Once they feel like they have a decent pattern figured out for the smallmouth, they will go and either chase a completely different smallmouth pattern or go and look for largemouth. “When looking for largemouth, we try to cover a lot of water in the bays until we run into a group of them. We try to not set the hook on them, but we will pull into them to try to gauge the size of the fish.”

How did you target and catch your fish?

The week leading up to the ABA tournament on Lake Washington was unusually warm and consistent weather for Western Washington. This was set up perfectly for Eugene and Sergey’s plan to target smallmouth moving up main lake points. The plan was for them to target rocky points that were outside of large spawning flats. On tournament day, the team relied heavily on their electronics to help them target specific rocky sections that they had marked in the years prior. The graphs also played an integral role in their choice of presentation. If they would see the fish on the bottom or not see anything at all, they would throw a football head because the fish were glued to the bottom. However, if they started seeing arches 1-3ft off of the bottom, they would switch to the swimbait and slow roll it just off of the bottom. For the first half of the day, the brothers worked their best few points pretty hard, but after they had a 20+ pound bag they started to cover water a lot faster, targeting the bigger, more aggressive fish.

“With the warm weather during the week, we thought that the fish would move up and so the plan was to target fish in the 20-30 foot range almost all day. In the tournament we actually caught 10-15 fish on or around main lake and secondary points near spawning flats in 20-25 feet (except the first fish came in 17ft of water). We targeted the fish exclusively with a football head and a paddle-tail swimbait. When we pulled up on a point we would start with the football head paired with a Reaction Innovations Smallie Beaver. If we caught fish on it, we would stick with it, and if not, one of us would switch to the swimbait if we could see fish suspending just off of the bottom. We alternated between two different swimbaits based on the depth, a 3.8” Keitech Swing Impact Fat on a 3/8oz head and a 4.8” Keitech on a 1/2oz head. The key was to let the swimbait fall all the way to the bottom and slow roll it just off of the bottom.”

What is it like fishing your tournaments with your borther?

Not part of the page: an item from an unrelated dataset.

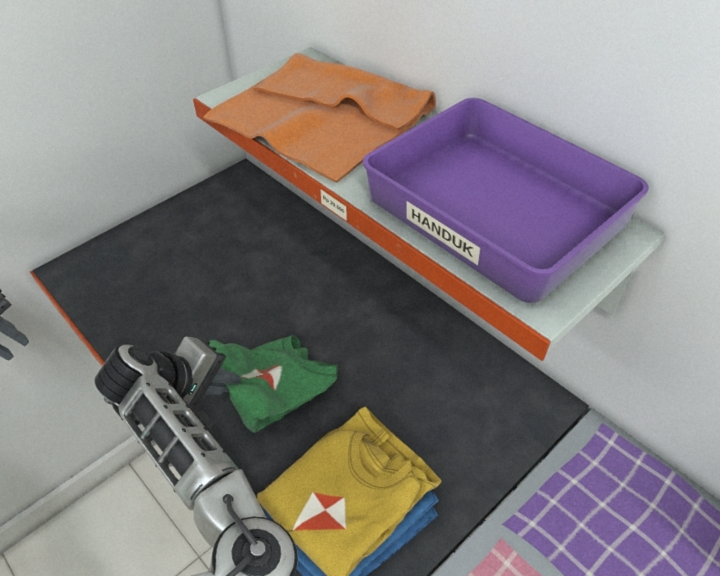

“Sergey and I have fished together for so long that we process every situation on the water as a team. We are always chasing similar patterns, but targeting different fish to maximize our chances. If we are out deep and one of us starts throwing a swimbait, the other picks up a football head. Same situation if we are shallow, if one of us is skipping a senko at docks, then the other will crank the ends of docks or throw a spinnerbait. We always want to always work together by doing different things.

What would you recommend to a person who either struggles in the early season or is new to fishing Lake Washington?

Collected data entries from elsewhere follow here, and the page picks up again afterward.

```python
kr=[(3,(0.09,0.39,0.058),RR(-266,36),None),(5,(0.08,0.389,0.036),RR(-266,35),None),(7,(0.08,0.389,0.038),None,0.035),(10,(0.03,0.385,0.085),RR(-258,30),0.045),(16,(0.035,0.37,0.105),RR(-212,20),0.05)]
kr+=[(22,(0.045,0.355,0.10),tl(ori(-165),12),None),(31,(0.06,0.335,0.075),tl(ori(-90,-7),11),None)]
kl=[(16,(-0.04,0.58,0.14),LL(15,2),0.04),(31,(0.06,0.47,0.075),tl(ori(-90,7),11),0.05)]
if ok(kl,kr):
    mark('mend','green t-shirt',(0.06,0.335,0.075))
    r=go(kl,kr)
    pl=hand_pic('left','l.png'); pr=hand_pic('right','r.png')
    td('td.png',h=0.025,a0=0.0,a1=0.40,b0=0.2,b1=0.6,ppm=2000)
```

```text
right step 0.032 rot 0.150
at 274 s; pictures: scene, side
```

“On a typical spring day, I would recommend that they rotate between a football head with a hula grub or a beaver trailer and a swimbait. For the swimbait, a lot of brands work well, but the most consistent swimbait on Lake Washington early seems to be the Keitech Swing Impact Fat. The soft body of the bait allows it to kick even if it is reeled extremely slowly. If the fish are not cooperating on the moving baits, slow down to a more finesse presentation, but in the same areas, especially if there are still fish on the graph. Techniques like a neko rig and dropshot can be deadly when the bite gets tough.” One of Eugene’s favorite techniques in tough conditions is “dropshotting a roboworm… wacky-style because it allows it to fall slower and the action on the bait is different, which can be key when the bite is tough.” A ned rig is a good final option if none of the above are working. Fishing it like a football head, casting out and slowly dragging it back is a great way to pick up the smallmouth that in a negative feeding mood but are still locked on the bottom.

Eugene and Sergey had an amazing day out on Lake Washington. But this event was not any matter of luck, but rather a culmination of countless days on the water that came together perfectly. Their hard work yielded one of, if not the largest bag of all smallmouth ever weighed on Lake Washington.